= Atelier Kempe Thill =

Architectural firm

Atelier Kempe Thill is an international architectural firm based in Rotterdam, the Netherlands, founded in 2000 by German architects André Kempe and Oliver Thill. Both Kempe and Thill were born in East Germany and graduated in architecture from the Technical University of Dresden (TU Dresden). The practice is known for its minimalist design approach, careful material detailing, and explorations of affordable high-quality architecture within constrained budgets.

Oliver Thill died on 2 March 2026, at the age of 55.

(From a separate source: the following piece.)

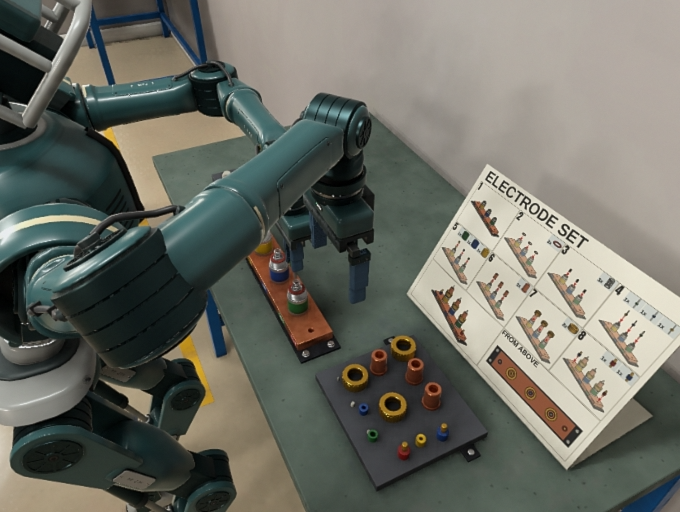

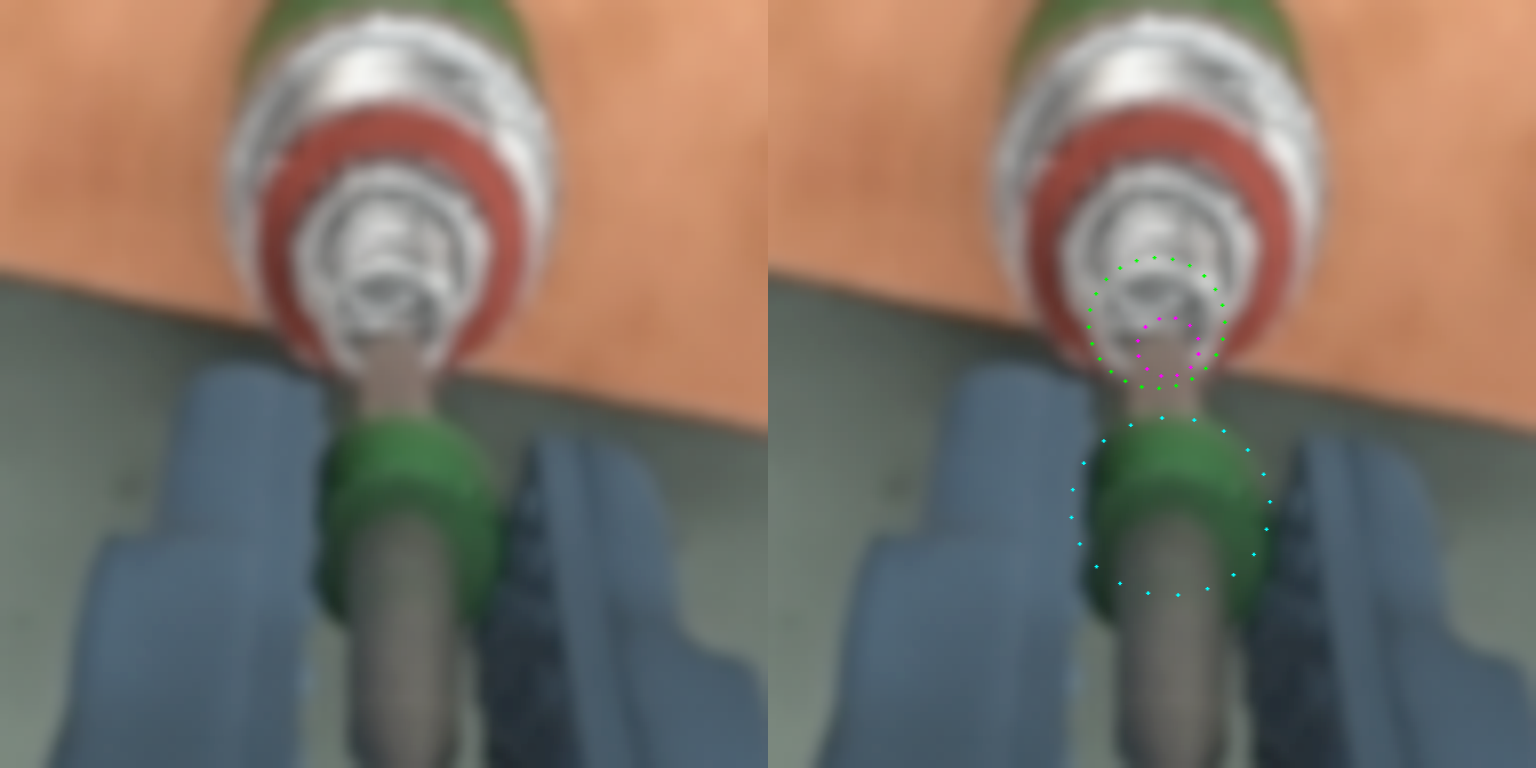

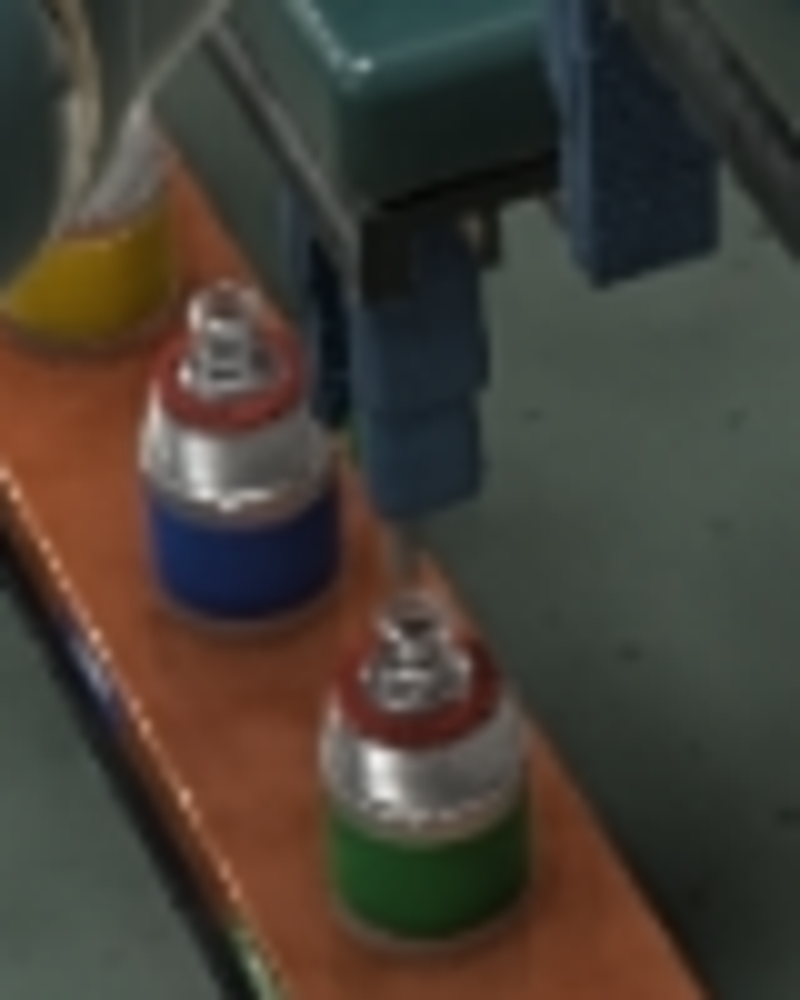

== Early work and recognition ==
Atelier Kempe Thill gained international attention with projects such as:
- The Dutch Pavilion for the International Garden Exhibition IGA 2003 in Rostock, Germany, known as the Hedge Building, which combined architecture and landscape in a minimal form.
- Youth Hostel in Prora (Germany, 2004), reusing part of the monumental Nazi-era Prora complex for new civic functions.
- Liszt Concert Hall in Raiding (Austria, 2005), designed as a "modest yet high-performing" venue emphasizing acoustic excellence.

== Major projects ==
Atelier Kempe Thill's portfolio spans a wide range of typologies, including residential, cultural, and public space projects. Selected works include:

- 23 Townhouses in Amsterdam-Osdorp, offering highly affordable yet well-detailed housing units.
- HipHouse in Zwolle, a pioneering mixed-use building combining living and working spaces.
- City House in Antwerp, a compact urban home blending bungalow-like spatial qualities with a city context.
- Junky Hotel in Amsterdam, a transformation project converting a building for vulnerable social groups into a flexible, supportive environment.
- Îlot Beaumont in Euralille, France, developed in collaboration with Atelier 56S, emphasizing urban uniformity and metropolitan density.
- De Hood social housing project in the Netherlands, blending transparency and affordability.

== Awards and recognition ==
- Maaskant Prize for Young Architects (2005): awarded to Oliver Thill.
- Special Mention, European Prize for Urban Public Space (2010): for the Open Air Theatre at Grotekerkplein in Rotterdam.